A livello di cariche l’amministratore delegato di Skype diventerà il nuovo presidente di Microsoft Skype Division, riportando direttamente al ceo di Microsoft, Steve Ballmer.
“Sebbene la decisione di acquistare Skype sembra avere un senso da un punto di vista strategico, il mercato sembra tentennate di fronte al prezzo pagato”, commentano gli analisti di Nomura all’indomani dell’annuncio. “Ignorando l’esborso, pensiamo che Microsoft abbia molto da guadagnare da Skype, soprattutto in termini di prodotti”. All’interno del paniere di titoli high tech globali le top pick di Nomura sono Amd, LG Electronics e Sap, mentre i titoli meno preferiti spiccano Nokia, Texas Instruments e Young Fast.

Sempre ieri è stato ufficializzato lo sbarco di Google nel mondo della musica online.
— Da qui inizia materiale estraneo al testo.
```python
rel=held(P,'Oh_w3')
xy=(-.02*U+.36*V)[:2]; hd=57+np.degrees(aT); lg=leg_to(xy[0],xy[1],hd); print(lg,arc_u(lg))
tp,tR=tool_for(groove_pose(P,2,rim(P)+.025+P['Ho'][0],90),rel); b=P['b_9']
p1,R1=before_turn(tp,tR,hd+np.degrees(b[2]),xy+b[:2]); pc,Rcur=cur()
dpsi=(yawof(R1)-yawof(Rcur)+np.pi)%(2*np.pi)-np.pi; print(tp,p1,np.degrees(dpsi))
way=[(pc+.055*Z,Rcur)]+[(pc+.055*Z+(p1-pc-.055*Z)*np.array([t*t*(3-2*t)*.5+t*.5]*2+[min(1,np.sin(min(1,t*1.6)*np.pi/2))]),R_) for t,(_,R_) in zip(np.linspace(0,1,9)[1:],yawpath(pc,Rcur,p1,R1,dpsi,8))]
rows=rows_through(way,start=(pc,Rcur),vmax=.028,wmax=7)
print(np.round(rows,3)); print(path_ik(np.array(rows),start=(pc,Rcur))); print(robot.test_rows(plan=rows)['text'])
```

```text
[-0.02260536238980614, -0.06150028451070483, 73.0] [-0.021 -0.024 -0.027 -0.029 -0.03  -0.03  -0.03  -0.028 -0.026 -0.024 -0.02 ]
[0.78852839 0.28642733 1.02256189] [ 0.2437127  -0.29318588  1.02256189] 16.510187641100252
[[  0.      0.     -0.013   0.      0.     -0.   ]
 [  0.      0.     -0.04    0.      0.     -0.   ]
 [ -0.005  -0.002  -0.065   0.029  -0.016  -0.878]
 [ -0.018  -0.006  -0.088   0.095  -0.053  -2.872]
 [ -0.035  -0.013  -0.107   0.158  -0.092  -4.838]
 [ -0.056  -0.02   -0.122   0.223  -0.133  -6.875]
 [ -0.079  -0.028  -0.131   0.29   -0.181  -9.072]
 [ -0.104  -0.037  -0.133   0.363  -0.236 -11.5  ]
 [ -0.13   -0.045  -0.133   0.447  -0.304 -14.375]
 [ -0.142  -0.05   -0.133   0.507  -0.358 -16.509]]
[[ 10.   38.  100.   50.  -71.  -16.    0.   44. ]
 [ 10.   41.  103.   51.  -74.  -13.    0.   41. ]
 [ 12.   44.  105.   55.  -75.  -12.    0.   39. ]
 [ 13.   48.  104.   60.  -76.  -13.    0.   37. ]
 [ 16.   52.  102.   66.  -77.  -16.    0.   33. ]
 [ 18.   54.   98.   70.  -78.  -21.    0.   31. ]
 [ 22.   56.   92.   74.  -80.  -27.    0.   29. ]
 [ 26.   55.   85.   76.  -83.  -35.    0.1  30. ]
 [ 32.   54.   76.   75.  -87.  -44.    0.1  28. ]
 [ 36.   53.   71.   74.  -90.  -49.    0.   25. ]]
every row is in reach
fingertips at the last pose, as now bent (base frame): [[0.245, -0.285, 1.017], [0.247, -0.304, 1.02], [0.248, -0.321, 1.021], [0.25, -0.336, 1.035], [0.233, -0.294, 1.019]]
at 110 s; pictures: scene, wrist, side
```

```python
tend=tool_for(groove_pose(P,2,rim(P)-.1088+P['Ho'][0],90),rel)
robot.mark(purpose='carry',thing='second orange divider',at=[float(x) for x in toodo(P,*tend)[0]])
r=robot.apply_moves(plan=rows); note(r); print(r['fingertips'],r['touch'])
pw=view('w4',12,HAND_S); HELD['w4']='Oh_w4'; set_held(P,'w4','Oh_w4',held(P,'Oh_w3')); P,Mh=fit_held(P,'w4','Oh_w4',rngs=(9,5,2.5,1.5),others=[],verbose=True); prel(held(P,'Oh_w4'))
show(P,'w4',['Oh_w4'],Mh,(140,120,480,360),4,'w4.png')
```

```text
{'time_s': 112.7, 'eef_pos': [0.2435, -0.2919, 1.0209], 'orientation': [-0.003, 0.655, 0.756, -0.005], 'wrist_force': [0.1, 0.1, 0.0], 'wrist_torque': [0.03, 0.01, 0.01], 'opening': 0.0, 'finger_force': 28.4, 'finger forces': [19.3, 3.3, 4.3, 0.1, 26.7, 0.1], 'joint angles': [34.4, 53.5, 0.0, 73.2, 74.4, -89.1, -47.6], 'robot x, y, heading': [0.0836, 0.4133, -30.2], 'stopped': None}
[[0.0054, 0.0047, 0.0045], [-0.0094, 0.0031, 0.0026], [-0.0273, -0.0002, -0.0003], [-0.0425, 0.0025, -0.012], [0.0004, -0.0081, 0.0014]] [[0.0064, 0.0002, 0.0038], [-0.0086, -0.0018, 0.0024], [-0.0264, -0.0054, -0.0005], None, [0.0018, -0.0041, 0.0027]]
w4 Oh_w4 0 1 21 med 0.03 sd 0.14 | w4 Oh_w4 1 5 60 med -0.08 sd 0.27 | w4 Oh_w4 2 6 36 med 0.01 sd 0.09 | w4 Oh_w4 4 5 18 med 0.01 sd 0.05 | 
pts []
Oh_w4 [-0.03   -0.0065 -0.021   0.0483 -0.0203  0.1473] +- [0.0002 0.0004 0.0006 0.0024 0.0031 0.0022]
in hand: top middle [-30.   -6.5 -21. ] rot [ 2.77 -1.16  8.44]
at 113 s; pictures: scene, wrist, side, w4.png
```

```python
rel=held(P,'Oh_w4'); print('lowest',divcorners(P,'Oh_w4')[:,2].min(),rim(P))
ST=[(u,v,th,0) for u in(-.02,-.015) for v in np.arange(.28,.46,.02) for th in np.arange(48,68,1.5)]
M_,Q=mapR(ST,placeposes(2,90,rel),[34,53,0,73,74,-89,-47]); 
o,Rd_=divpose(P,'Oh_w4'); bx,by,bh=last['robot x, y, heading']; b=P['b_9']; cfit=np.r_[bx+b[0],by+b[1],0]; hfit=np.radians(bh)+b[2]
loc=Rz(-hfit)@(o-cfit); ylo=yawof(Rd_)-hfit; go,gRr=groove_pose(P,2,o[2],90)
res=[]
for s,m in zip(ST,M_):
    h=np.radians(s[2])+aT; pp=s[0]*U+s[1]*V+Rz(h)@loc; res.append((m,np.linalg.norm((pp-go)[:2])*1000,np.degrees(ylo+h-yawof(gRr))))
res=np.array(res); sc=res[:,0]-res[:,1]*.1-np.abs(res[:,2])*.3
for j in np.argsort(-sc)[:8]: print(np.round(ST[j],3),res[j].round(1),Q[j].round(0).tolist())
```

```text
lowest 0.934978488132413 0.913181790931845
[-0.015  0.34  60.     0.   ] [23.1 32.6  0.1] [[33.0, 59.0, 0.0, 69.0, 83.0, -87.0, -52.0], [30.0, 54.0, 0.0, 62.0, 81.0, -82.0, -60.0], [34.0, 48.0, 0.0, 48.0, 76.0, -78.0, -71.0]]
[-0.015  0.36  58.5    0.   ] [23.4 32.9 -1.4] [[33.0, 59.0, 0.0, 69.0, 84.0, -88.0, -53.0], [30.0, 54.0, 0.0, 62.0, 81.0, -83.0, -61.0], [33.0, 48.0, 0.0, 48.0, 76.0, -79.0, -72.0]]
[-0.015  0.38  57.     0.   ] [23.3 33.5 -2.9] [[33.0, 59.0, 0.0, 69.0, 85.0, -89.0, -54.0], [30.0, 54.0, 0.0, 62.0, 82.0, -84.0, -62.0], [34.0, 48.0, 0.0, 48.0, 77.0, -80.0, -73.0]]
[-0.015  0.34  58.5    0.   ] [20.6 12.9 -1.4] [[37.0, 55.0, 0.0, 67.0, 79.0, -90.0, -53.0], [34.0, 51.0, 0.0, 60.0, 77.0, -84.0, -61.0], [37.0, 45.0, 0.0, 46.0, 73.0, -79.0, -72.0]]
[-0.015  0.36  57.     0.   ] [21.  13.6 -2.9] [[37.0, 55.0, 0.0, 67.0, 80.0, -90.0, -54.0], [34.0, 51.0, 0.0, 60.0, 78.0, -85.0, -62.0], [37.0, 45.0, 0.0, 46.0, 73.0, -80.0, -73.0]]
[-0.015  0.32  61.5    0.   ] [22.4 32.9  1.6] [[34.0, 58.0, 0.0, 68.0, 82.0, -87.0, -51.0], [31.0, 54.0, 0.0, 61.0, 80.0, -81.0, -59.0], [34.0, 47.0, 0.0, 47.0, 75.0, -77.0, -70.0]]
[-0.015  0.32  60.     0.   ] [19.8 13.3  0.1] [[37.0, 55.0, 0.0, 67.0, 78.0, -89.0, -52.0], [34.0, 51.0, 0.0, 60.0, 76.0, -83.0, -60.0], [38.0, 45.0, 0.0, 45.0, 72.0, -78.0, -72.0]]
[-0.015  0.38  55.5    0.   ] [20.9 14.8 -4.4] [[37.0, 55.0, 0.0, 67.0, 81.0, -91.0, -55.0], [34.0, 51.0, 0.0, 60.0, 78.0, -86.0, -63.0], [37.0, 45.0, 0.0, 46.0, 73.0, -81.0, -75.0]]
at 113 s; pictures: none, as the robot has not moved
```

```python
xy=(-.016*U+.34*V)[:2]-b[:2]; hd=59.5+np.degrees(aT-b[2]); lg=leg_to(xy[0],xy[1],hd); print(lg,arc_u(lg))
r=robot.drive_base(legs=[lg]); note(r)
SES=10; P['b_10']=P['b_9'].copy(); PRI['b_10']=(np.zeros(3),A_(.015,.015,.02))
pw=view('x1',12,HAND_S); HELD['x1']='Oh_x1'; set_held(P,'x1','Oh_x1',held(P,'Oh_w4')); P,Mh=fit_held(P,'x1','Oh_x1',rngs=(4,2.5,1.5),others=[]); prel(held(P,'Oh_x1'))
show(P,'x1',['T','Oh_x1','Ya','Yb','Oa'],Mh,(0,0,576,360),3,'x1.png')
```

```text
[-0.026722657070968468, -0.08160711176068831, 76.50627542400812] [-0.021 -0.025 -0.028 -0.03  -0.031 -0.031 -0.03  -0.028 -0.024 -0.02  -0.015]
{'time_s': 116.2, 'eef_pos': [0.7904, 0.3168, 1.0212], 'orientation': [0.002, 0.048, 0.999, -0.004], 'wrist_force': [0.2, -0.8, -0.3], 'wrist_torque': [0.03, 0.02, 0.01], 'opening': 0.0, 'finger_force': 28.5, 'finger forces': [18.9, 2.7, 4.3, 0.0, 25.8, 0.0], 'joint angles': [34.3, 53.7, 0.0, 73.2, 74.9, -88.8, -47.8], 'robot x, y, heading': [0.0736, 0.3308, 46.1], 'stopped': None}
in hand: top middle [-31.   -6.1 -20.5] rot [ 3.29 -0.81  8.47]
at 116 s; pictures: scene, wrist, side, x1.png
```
Il re dei motori di ricerca è dunque pronto a dare del filo da torcere ad Amazon e Apple già presenti su questo mercato. L’annuncio è stato fatto durante la Google I/O conference, l’annuale incontro della societaà di Mountain View con gli sviluppatori, a San Francisco.

A inizio settimana sotto i riflettori era finita anche LinkeIn, che è ormai prossima allo sbarco in Borsa. Il celebre servizio di social networking del lavoro e delle professioni ha infatti annunciato di avere depositato il file per la quotazione sul Nyse. Verranno messe sul mercato 7,84 milioni di azioni a un prezzo compreso tra i 32 ed i 35 dollari.

La domanda che adesso tutti si fanno è una sola: siamo di fronte ad una nuova bolla internet?